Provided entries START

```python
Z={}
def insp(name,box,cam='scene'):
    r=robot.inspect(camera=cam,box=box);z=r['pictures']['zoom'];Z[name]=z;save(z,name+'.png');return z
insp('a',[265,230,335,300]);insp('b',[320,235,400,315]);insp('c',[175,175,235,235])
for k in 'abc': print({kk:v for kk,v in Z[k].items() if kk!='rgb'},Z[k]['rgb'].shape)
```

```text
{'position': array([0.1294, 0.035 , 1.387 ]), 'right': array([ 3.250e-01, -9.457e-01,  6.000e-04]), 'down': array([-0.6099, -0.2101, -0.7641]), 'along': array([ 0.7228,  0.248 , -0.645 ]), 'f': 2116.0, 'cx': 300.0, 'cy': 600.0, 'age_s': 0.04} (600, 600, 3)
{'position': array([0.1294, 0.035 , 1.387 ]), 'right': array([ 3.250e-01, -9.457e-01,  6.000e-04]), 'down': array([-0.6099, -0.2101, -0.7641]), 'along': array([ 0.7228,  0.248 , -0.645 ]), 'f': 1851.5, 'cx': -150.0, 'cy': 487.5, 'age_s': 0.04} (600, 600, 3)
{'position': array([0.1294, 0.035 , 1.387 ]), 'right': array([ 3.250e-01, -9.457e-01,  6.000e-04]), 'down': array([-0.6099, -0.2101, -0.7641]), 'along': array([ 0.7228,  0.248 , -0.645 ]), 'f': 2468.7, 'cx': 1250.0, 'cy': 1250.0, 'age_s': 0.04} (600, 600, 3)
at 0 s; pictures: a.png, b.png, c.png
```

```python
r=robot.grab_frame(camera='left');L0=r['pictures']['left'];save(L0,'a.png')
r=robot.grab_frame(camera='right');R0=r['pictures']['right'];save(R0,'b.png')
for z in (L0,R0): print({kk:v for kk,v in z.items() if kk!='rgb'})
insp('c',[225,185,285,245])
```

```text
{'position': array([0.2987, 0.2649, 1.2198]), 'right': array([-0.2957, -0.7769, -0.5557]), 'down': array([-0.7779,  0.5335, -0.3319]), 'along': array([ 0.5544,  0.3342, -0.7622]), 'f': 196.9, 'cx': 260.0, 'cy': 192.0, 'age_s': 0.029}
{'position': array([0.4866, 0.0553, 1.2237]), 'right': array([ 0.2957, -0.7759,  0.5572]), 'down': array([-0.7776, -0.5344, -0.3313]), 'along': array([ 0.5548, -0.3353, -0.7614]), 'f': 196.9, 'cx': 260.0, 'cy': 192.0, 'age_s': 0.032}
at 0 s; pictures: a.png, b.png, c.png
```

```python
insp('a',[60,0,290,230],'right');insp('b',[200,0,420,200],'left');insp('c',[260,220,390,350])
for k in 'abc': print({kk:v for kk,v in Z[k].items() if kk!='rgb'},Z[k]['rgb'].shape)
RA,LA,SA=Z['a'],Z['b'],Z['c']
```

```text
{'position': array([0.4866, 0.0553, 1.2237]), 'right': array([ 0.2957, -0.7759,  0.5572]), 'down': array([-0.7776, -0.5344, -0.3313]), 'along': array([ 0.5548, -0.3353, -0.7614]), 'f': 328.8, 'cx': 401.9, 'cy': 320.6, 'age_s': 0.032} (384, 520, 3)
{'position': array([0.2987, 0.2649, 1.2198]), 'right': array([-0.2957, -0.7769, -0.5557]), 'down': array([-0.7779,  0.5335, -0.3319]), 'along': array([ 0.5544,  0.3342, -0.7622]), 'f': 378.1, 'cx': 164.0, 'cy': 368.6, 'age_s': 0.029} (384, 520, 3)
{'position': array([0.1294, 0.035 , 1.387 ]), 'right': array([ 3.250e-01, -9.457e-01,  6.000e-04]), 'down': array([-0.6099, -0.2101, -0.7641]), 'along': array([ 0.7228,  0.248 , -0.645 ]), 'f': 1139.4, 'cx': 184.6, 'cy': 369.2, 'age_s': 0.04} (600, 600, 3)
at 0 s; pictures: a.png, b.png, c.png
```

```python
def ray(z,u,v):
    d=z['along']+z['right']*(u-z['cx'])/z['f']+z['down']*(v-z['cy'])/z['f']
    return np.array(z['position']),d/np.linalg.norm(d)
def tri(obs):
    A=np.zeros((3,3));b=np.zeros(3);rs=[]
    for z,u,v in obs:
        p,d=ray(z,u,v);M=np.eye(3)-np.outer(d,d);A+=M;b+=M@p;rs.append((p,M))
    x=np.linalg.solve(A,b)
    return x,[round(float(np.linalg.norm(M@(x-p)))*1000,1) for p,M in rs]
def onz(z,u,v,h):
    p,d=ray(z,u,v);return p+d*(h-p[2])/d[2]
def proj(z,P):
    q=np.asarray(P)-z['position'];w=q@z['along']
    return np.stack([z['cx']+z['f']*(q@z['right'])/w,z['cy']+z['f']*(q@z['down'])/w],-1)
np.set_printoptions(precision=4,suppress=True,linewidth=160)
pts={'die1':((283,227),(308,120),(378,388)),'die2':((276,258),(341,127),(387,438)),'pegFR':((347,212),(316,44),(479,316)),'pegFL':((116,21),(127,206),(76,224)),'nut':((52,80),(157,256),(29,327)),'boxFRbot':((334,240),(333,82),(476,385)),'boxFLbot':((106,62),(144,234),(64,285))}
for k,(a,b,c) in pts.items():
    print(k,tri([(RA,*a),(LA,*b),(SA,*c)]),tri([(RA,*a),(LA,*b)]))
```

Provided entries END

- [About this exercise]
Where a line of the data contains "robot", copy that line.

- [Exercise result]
    r=robot.inspect(camera=cam,box=box);z=r['pictures']['zoom'];Z[name]=z;save(z,name+'.png');return z
r=robot.grab_frame(camera='left');L0=r['pictures']['left'];save(L0,'a.png')
r=robot.grab_frame(camera='right');R0=r['pictures']['right'];save(R0,'b.png')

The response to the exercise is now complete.